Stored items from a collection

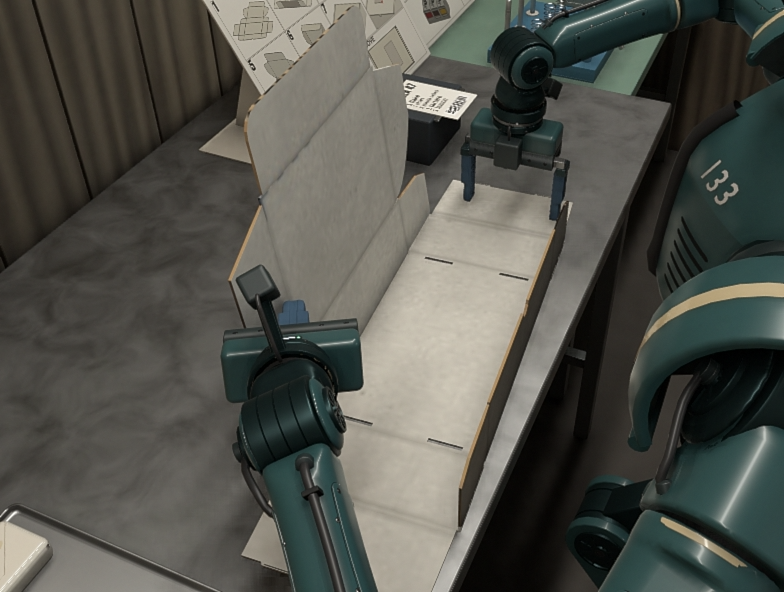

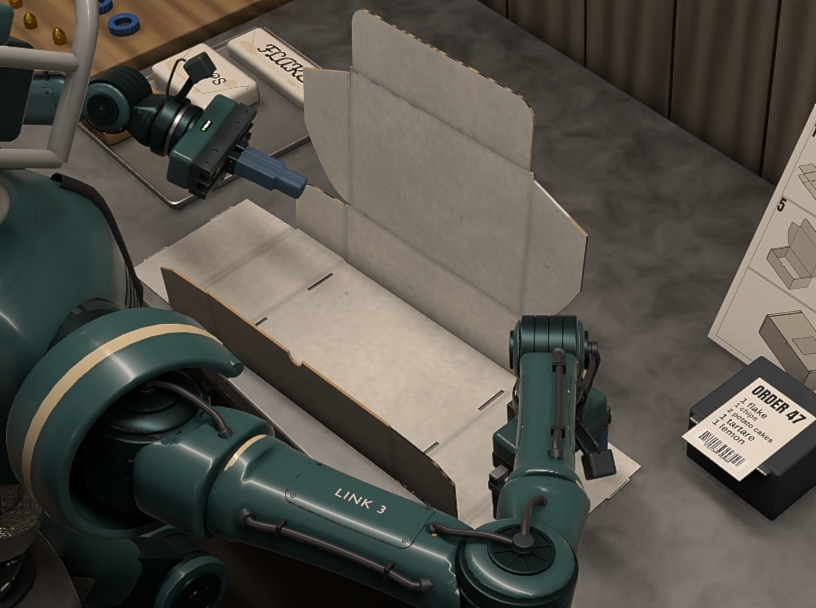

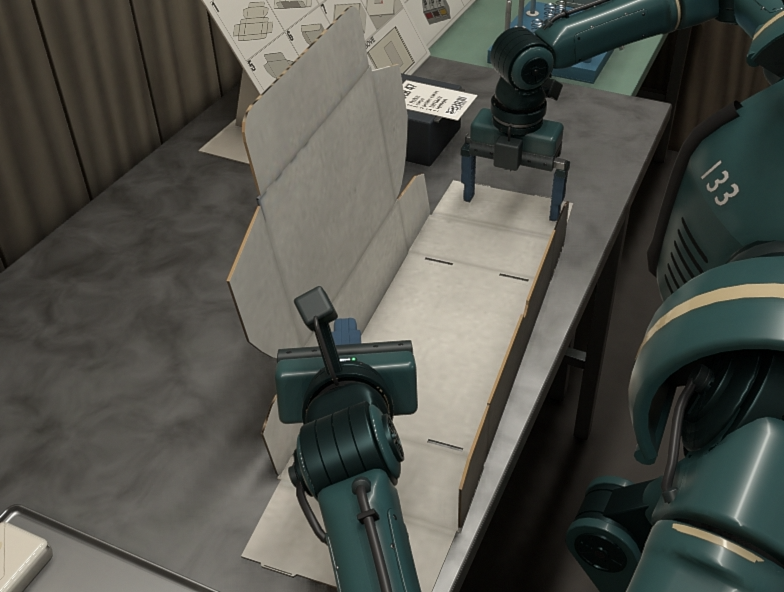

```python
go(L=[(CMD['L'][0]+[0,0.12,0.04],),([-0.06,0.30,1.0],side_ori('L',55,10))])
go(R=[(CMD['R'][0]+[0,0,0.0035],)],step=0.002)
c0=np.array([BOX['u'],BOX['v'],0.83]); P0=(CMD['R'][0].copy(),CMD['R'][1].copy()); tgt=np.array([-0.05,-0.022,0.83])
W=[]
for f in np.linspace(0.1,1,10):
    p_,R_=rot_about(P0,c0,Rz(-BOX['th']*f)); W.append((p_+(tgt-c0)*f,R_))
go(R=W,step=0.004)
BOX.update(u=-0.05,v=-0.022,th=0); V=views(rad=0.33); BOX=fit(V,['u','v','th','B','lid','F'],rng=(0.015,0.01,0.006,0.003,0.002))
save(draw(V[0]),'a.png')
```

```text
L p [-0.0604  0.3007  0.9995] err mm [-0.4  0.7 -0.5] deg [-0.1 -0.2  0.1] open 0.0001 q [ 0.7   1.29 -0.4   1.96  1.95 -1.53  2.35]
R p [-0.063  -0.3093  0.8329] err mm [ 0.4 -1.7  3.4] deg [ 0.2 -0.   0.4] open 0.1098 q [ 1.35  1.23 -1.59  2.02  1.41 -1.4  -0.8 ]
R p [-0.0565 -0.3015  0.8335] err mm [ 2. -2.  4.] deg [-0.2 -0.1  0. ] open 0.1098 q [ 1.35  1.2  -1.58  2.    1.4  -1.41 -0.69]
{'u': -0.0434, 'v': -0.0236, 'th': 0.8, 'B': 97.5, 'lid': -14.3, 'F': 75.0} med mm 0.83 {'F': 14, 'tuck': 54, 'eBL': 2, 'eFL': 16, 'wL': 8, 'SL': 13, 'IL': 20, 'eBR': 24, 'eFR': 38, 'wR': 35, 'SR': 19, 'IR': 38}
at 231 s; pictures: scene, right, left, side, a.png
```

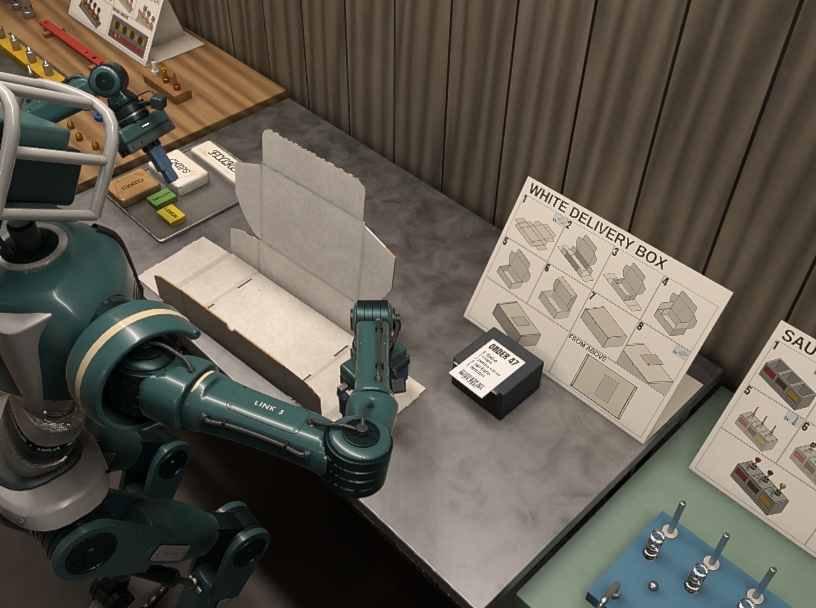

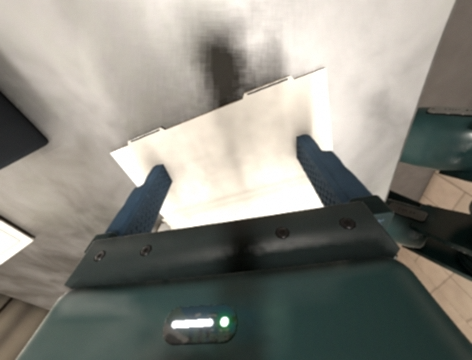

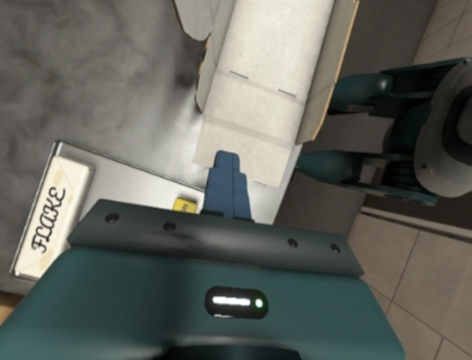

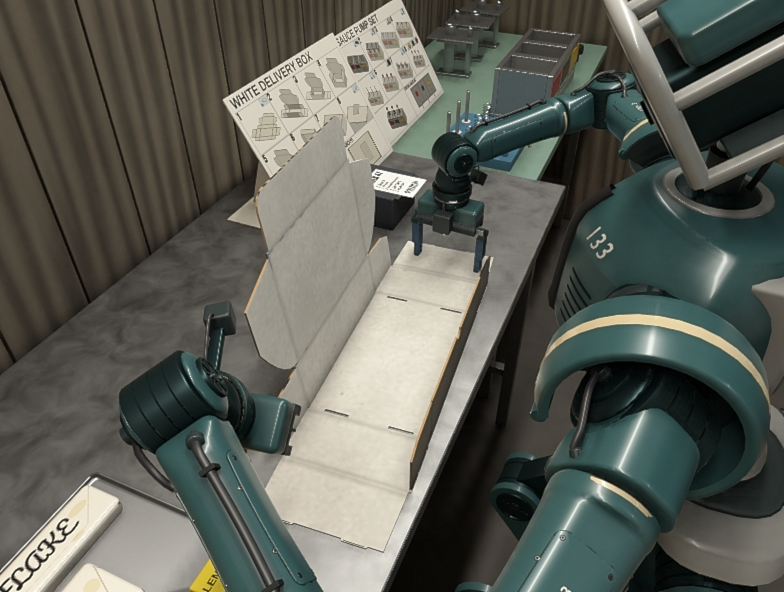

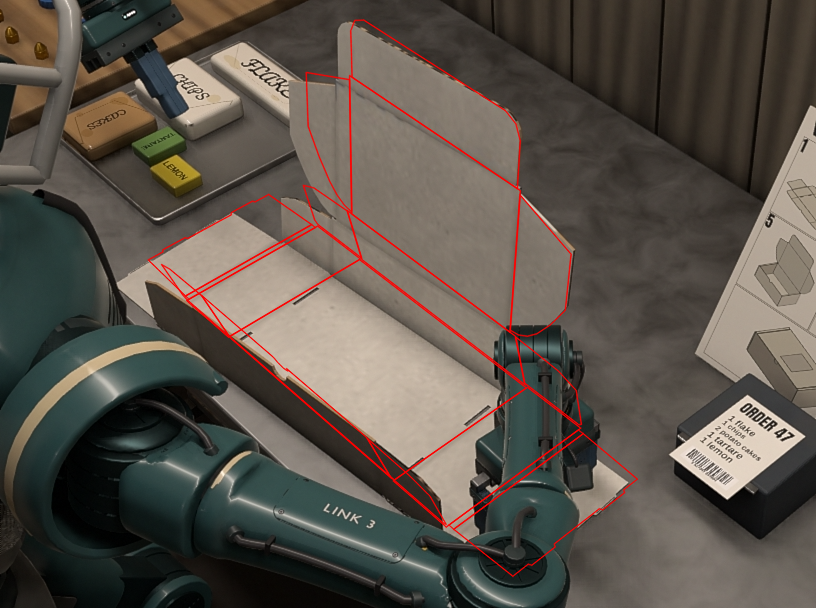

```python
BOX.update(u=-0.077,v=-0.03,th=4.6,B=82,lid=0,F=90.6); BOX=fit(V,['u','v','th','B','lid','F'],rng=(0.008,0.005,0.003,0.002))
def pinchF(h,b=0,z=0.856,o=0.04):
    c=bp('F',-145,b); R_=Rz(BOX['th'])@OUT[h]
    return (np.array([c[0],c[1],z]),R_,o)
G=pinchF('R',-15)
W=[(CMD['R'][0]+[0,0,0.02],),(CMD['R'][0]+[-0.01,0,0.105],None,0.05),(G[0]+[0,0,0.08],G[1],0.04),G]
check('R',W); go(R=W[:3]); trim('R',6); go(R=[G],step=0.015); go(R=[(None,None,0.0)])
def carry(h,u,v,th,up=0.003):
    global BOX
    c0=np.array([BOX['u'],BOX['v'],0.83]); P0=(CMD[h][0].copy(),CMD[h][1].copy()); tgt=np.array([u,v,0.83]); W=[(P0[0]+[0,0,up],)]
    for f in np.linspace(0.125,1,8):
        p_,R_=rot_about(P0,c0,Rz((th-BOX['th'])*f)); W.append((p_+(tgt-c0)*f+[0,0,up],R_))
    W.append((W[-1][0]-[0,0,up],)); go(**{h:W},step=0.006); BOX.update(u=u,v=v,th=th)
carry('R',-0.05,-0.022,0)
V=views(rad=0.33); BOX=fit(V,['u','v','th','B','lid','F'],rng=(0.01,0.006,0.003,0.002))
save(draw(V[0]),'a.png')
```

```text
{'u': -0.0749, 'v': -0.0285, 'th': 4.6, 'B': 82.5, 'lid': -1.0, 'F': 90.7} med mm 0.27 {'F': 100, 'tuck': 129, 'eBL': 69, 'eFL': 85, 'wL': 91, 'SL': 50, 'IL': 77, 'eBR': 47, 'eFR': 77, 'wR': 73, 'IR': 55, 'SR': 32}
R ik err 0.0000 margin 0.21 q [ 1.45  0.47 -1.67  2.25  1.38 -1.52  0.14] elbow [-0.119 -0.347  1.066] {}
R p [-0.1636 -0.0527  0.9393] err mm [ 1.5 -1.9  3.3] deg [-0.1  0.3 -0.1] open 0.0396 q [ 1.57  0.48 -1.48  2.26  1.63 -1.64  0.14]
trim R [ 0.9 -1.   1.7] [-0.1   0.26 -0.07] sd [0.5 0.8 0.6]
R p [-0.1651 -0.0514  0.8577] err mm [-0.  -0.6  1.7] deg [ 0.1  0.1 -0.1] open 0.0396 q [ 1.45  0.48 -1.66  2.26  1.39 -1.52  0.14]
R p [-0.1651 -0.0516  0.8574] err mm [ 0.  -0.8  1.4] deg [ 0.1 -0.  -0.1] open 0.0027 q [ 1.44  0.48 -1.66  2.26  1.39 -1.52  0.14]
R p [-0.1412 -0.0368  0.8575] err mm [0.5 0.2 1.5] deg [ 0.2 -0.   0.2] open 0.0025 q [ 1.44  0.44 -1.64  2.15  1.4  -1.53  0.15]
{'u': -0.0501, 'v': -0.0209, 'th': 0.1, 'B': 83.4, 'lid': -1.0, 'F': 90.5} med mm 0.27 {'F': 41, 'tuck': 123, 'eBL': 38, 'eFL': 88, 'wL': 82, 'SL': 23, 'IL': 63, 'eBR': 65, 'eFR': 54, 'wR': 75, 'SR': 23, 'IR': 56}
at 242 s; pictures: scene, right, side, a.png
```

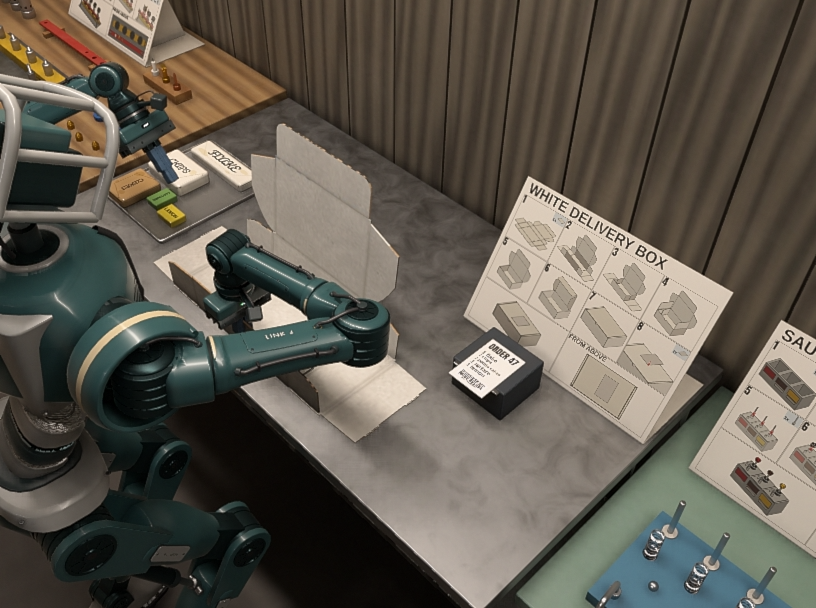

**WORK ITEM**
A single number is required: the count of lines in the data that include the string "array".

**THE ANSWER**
3